Quantifying over the list l1' makes this a bit more complicated, but still we can construct a direct proof using the following lemma, which can be proven by induction.
Lemma split_or {X} (l : list X) (P Q : X -> Prop) :
(forall x, In x l -> (P x \/ Q x)) ->
(exists x, In x l /\ P x) \/ (forall x, In x l -> Q x).
Finally note that the intuitive pigeonhole principle could also be formalized as the following way, which cannot be proven when the type has undecidable equality (note that it has a negative statement in the conclusion):
Definition pigeon2 {X} : Prop := forall (l1 l2 : list X),
length l2 < length l1 ->
(exists x, In x l1 /\ ~(In x l2)) \/ repeats l1.

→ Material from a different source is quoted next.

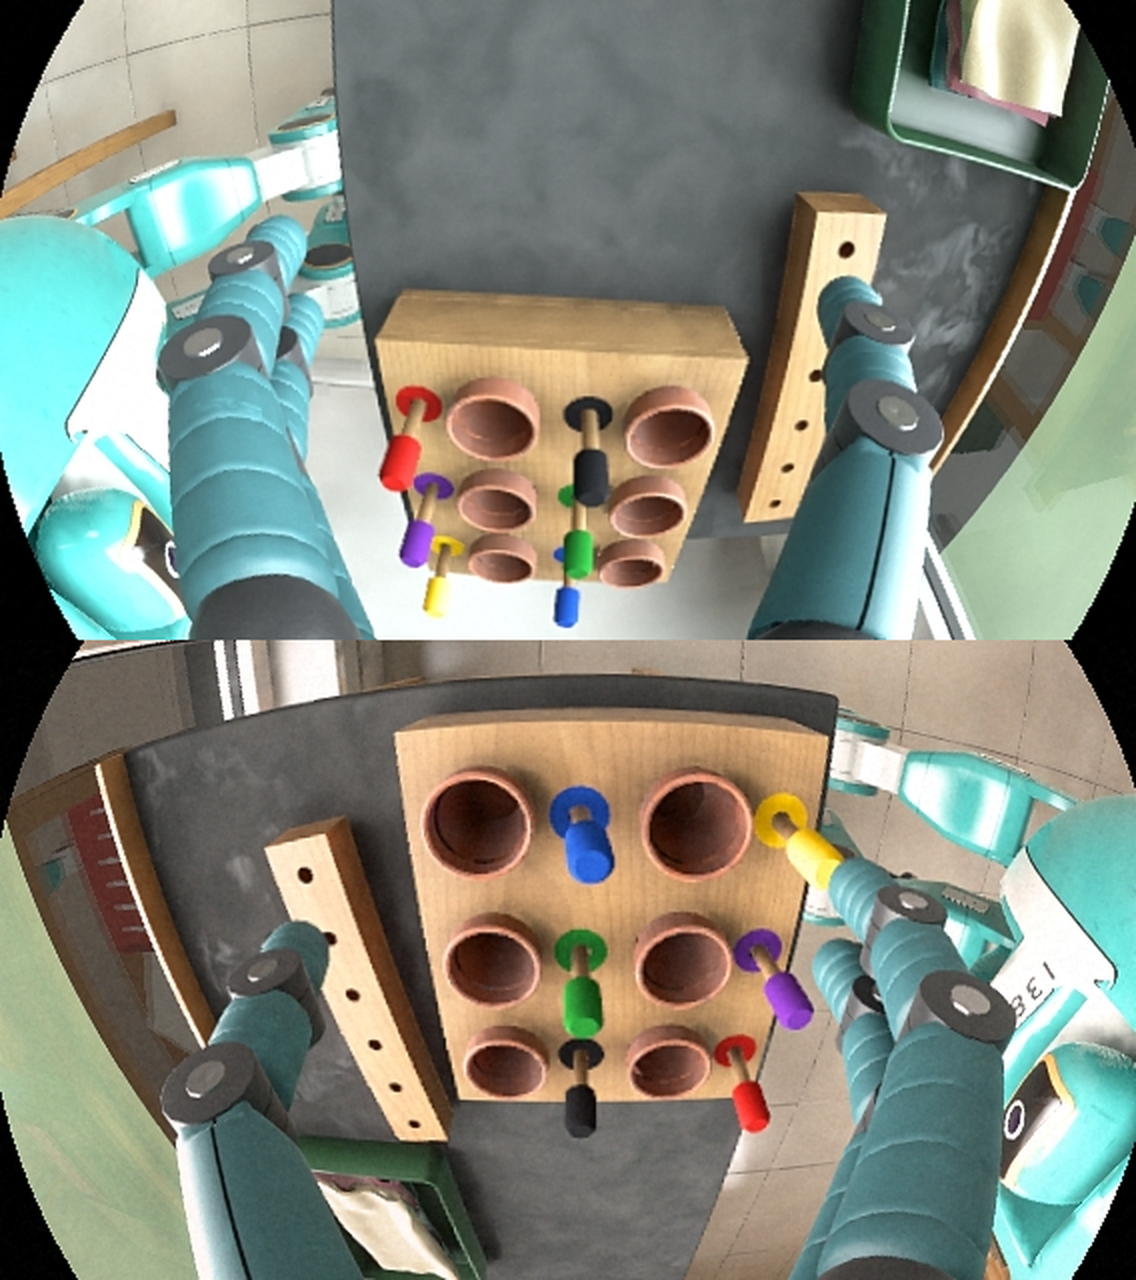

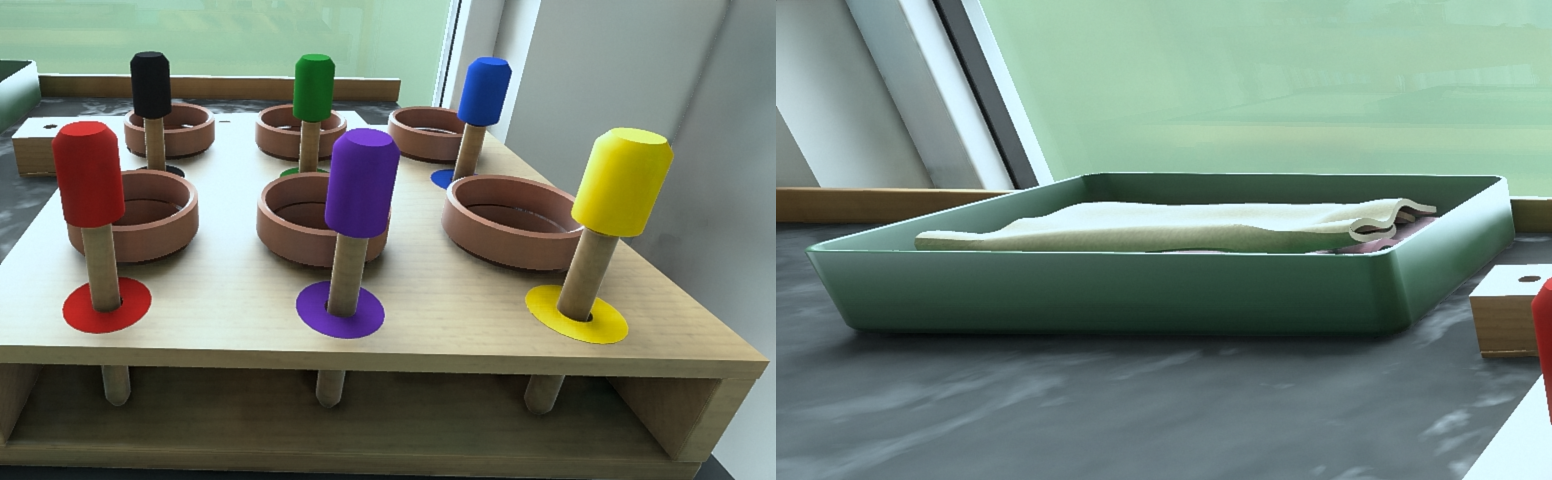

A possible constructive proof goes like this:
We prove pigeonhole_principle_NO_EM by induction on l1. Only the non-empty case is possible because of the length constraint. So, assume l1 = x :: l1'. Now, check whether there is some element of l1' which is mapped by f : (forall x, In x l1 -> In x l2) to the same membership proof as x. If there is such an x' element, then it follows that x = x', therefore l1 repeats. If there is no such element, then we can get l2' by removing the element that x is mapped to from l2, and apply the induction hypothesis to l2' and the appropriate f' : forall x, In x l1' -> In x l2' function.
That's it, but I note that actually formalizing this proof is not easy with the definitions given, because we need to prove heterogeneous or dependent equalities, since we have to compare membership proofs for possibly different elements.
As to the question of getting the hang of constructive proofs in general, an important skill or habit is always examining what kind of data we have, not just what kind of logical facts we know. In this case, membership proofs are actually indices pointing into lists, bundled together with proofs that the pointed-to elements equal certain values. If membership proofs didn't tell where exactly elements are located then this proof would not be possible constructively.